Tampere is a small city in the center of Finland. It was the birthplace
of Finnish industry in the 1800s, is still home to Finlayson, a textile
company, and the headquarters of Nokia, the cell phone maker, is in
a nearby town. Tampere is located between two lakes. It has two colleges,
a state-of-the-art concert hall, and one long avenue of fashionable
shopping. On the dark, cold, rainy autumn weekend when the Tampere
Jazz Happening takes place, it is full of downtown type people. They
came this year to hear bassist William Parker's ensemble with dancers
and a video, violinist Billy Bang's gritty quintet, electric pianist
Uri Caine, the Bad Plus piano-bass-drum trio, German tenor saxophonist
Peter Brötzmann's Chicago Tentet with dueling baritone saxophonists
Ken Vandermark and Mats Gustafsson, and a range of hard-core Scandanavian
jazz players. I am told a large part of the audience drives here from
Helsinki, which is two hours by car to the south. Other listeners
come from Lapland, where the reindeer live in the north, and Finnish,
Swedish and Norweigan locations. Approximately 5000 people of all
ages come to this three-day festival. They drink, and listen intently.
I was sitting across from Jussi Niemi, who slept on the floor of my
bachelor apartment more than 15 years ago. I hadn't talked to him
since then. He is my age, and like me, since we met years ago he has
married and become a father. He said he thinks about writing a book.
We had just sat in a very hot sauna bath for half an hour, and we
each had drunk a beer.
"I remember looking at your record collection", Jussi continued.
"I thought you were only into abstract, intellectual jazz. But
then I saw all these blues records, and rhythm and blues and soul
albums, and old New Orleans music. That's when I thought we had a
lot in common, because I love all that music, too."
What good is abstract, intellectual jazz if it isn't grounded somehow
in blues, and rhythm, and soul? How can you dig Henry Threadgill,
Anthony Braxton, Sun Ra, Cecil Taylor, John Zorn, and similarly brainy
players, if you don't sense the passions of Jelly Roll Morton, early
Louis Armstrong, Bessie Smith, Mississippi delta guitar demon Robert
Johnson, Chicago's Muddy Waters and Howlin' Wolf, pianists Otis Spann
and Professor Longhairnot to mention Aretha Franklin, Otis Redding,
Jimi Hendrix, Al Green, James Brown and George Clinton?
It is possible to listen to blues, rhythm and blues and soul musics
and never learn to like music that doesn't have a single clear melody
line, or constant pulse. But I am a bit suspicious of people who claim
to be deep into the heaviest improvisers and composers, yet don't
respond to the founding fathers and mothers of popular music of the
African American tradition. That is one reason I wonder about Wynton
Marsalis: he says pop, rock, soul and blues isn't worthy of serious
attention.

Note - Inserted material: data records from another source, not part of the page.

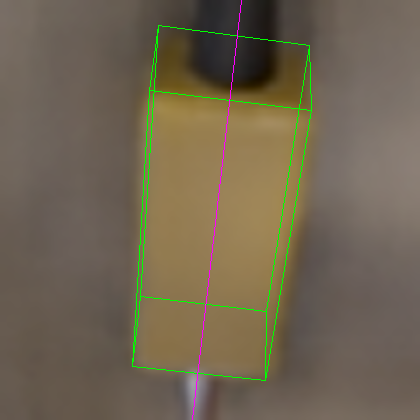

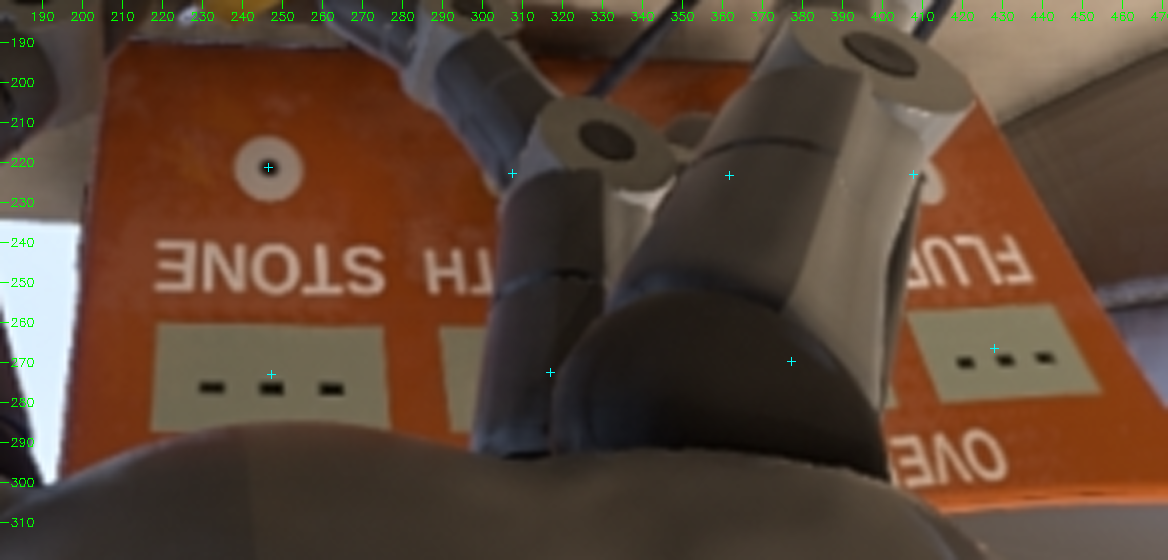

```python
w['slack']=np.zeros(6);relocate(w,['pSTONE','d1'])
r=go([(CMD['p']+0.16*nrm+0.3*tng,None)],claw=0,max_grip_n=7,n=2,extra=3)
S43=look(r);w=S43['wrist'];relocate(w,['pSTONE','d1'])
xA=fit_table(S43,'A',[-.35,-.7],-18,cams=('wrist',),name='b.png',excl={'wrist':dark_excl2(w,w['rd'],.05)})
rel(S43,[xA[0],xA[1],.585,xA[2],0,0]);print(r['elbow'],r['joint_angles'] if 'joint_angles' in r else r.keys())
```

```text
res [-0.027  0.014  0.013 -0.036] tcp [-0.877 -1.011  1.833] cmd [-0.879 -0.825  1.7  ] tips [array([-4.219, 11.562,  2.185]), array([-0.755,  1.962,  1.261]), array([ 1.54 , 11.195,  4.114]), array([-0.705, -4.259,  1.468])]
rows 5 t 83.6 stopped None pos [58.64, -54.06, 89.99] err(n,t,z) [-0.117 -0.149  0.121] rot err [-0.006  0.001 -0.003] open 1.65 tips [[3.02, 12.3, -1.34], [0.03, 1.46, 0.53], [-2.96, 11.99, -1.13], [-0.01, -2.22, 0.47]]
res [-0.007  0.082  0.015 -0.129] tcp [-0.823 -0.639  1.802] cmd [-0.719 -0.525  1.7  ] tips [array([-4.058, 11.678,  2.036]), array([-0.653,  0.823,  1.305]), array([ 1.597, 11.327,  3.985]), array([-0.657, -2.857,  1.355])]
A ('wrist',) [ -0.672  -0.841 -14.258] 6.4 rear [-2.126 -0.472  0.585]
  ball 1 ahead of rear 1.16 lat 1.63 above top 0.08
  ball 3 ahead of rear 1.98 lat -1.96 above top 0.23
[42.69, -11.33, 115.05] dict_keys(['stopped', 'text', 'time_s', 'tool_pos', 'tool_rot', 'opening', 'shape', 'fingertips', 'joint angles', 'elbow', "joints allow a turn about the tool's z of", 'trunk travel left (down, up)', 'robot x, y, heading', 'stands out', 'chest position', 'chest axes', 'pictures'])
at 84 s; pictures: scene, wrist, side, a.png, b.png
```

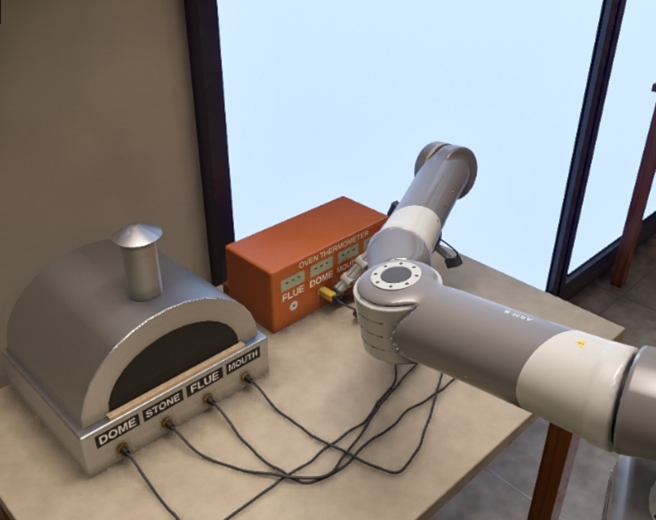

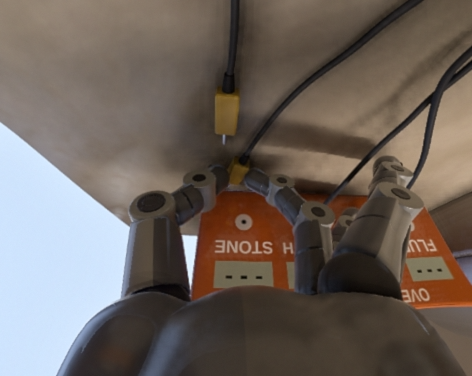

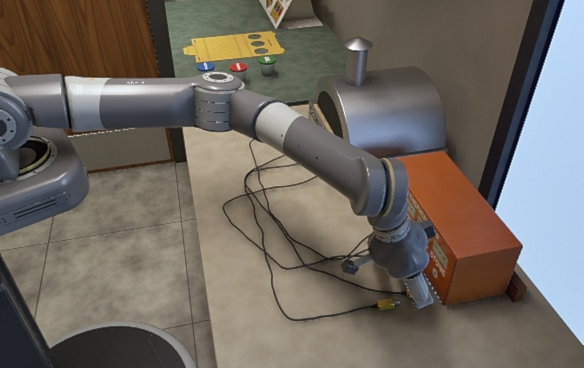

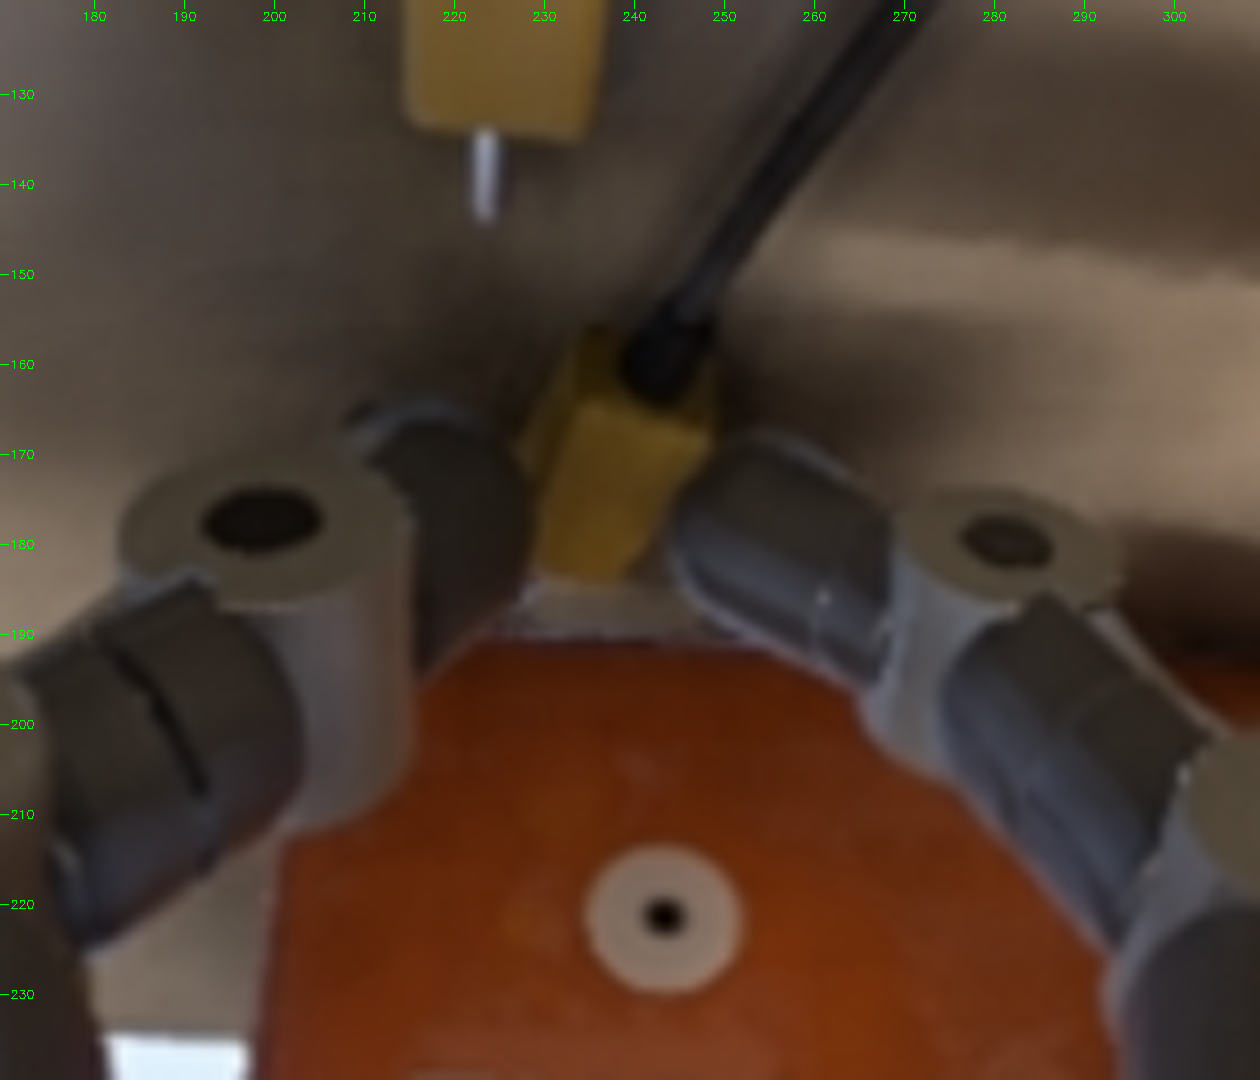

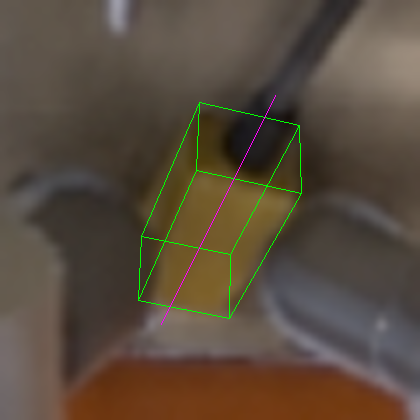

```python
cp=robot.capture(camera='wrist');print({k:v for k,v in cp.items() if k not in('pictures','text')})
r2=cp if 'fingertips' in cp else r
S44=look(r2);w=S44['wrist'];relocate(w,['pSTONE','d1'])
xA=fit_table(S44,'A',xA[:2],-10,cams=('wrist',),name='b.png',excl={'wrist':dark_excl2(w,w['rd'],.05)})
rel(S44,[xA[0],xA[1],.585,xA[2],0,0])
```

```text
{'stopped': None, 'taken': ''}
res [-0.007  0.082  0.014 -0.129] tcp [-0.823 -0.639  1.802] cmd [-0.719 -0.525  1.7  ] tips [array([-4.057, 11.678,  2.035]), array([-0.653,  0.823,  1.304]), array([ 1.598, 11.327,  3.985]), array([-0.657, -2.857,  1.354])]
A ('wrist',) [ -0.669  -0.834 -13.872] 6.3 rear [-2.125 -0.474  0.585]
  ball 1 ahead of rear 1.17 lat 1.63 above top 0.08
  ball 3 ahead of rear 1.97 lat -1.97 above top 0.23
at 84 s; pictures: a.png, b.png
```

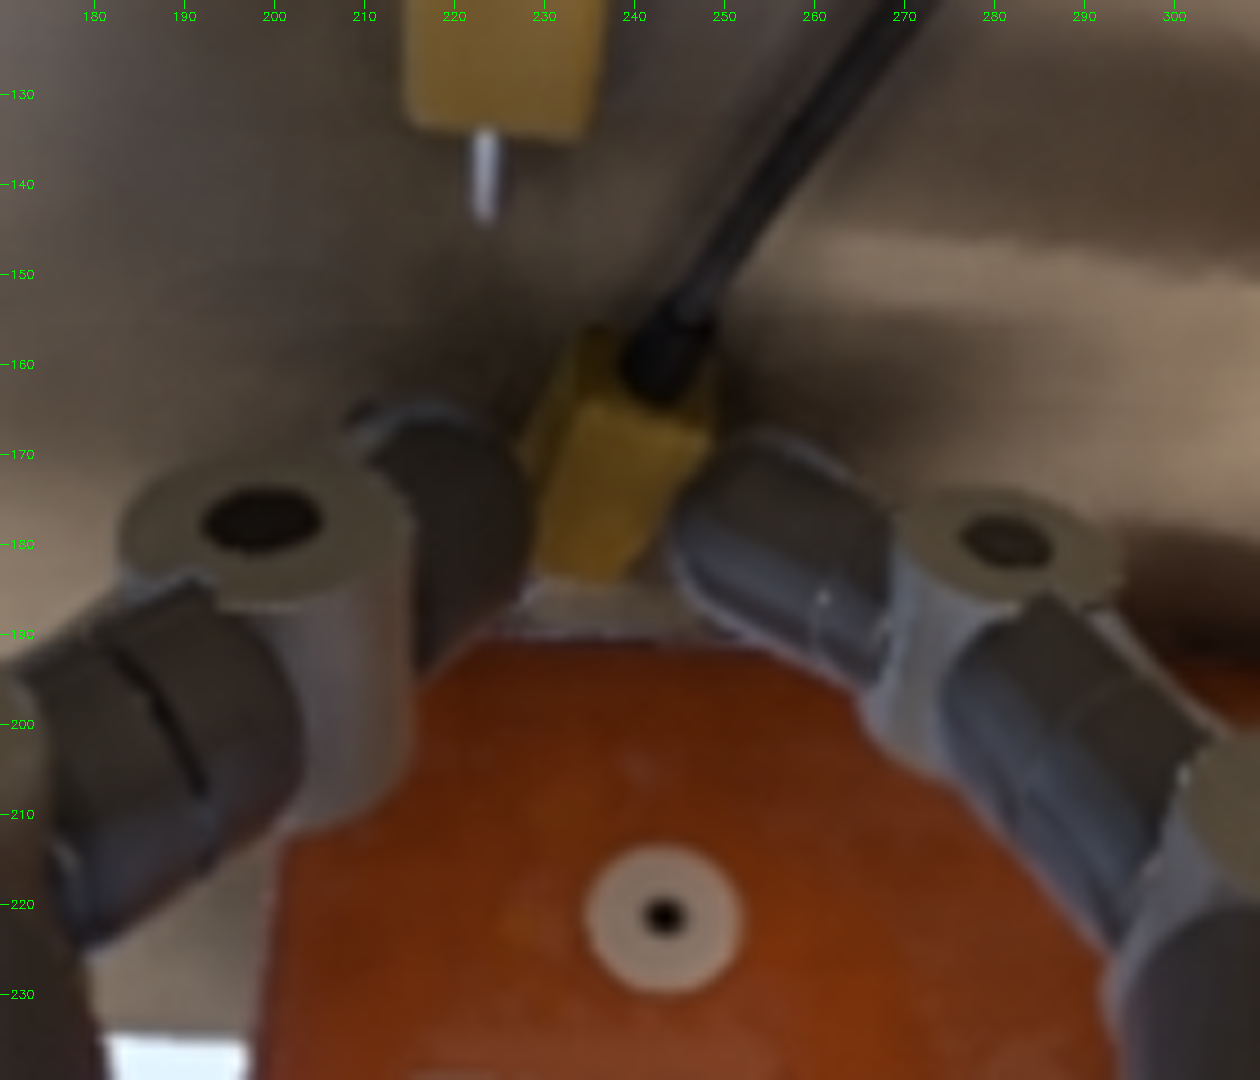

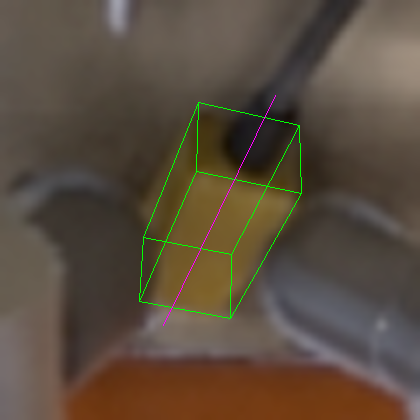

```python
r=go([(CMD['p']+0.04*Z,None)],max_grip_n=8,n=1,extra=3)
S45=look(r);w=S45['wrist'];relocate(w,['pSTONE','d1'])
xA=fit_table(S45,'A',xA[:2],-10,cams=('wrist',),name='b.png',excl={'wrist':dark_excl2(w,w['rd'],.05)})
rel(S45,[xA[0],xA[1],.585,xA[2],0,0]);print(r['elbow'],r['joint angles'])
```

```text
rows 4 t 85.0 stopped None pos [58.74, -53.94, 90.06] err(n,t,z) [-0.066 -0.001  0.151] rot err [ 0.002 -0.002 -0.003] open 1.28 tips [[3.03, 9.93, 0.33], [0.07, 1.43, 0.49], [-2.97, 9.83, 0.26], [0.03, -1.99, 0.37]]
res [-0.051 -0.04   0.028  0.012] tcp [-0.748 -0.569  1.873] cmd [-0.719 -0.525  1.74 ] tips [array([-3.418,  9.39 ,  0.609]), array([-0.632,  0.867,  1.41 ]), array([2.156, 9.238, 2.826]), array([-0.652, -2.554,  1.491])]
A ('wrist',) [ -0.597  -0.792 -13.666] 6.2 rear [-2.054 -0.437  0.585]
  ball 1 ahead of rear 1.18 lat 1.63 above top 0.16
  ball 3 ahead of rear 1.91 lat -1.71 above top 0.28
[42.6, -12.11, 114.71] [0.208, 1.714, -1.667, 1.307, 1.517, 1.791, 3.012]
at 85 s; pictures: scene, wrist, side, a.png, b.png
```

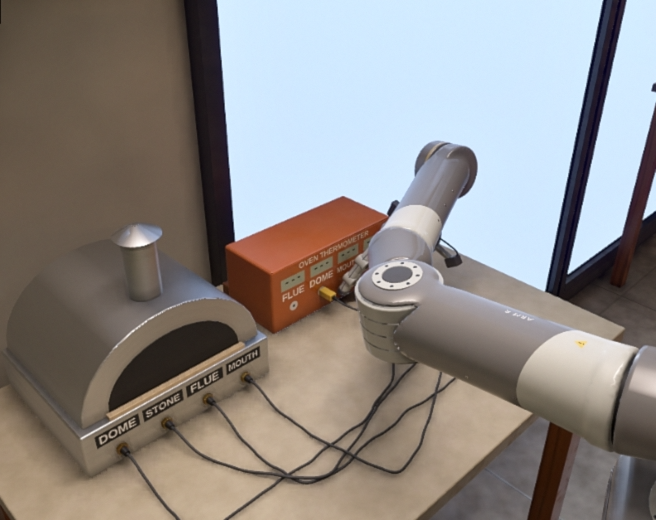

I have always disagreed.
And here was a Finnish journalist announcing he came to trust me only
when he saw I liked that stuff. He told me too many of his younger
fellow citizens thought the blues was loud drinking music, without
subtlety. I said that problem exists in the US today, too. That's
why the recent seven-film series about the blues produced by Martin
Scorsese, shown on public television and sold as DVDs, was so important,
even though the films were flawed. The plots wander, they aren't all
informative, there is no attempt to tell the history of the blues
the way Ken Burns tried to tell the history of jazz. But there is
great performance footage of delta bluesman Son House, Detroit boogie
guitarist John Lee Hooker, famous B.B. King, little-known J.B. Lenoir,
and a lot of others. The flaws are forgiven.
"Jussi", I told my buddy, in my most severe real village
voice, "the book you write should be called 'Funk for Finns'".